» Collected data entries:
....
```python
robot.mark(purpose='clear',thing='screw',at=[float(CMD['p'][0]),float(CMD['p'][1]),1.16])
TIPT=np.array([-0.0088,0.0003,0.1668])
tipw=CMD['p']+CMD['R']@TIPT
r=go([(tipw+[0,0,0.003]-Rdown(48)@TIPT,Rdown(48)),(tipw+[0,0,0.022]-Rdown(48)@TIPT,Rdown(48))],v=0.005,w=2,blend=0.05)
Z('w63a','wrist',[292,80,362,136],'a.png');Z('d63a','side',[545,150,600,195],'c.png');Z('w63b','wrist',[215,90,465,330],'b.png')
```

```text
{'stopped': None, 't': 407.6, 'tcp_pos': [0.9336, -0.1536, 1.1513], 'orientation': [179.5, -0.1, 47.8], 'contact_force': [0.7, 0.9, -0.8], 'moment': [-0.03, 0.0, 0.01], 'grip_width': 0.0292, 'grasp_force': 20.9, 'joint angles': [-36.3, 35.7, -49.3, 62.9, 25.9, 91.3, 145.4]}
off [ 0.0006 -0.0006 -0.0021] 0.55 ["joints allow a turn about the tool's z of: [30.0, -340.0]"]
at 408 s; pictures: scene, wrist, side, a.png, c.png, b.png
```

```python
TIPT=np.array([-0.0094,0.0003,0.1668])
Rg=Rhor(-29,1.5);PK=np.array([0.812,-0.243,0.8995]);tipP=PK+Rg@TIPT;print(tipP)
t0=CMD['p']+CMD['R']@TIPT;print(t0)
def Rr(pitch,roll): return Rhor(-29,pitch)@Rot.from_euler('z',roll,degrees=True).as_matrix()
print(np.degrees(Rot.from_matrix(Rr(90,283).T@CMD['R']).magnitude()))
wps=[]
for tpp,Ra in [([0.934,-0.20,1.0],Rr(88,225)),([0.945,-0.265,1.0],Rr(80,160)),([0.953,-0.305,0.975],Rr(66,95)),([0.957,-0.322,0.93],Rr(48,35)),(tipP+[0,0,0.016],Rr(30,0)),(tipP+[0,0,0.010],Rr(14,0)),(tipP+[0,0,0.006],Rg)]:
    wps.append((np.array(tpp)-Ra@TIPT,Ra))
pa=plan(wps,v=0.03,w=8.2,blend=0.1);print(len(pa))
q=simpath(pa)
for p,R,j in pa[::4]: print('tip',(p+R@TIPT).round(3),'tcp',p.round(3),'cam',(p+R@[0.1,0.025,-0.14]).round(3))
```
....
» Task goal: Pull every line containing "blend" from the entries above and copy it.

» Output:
r=go([(tipw+[0,0,0.003]-Rdown(48)@TIPT,Rdown(48)),(tipw+[0,0,0.022]-Rdown(48)@TIPT,Rdown(48))],v=0.005,w=2,blend=0.05)
pa=plan(wps,v=0.03,w=8.2,blend=0.1);print(len(pa))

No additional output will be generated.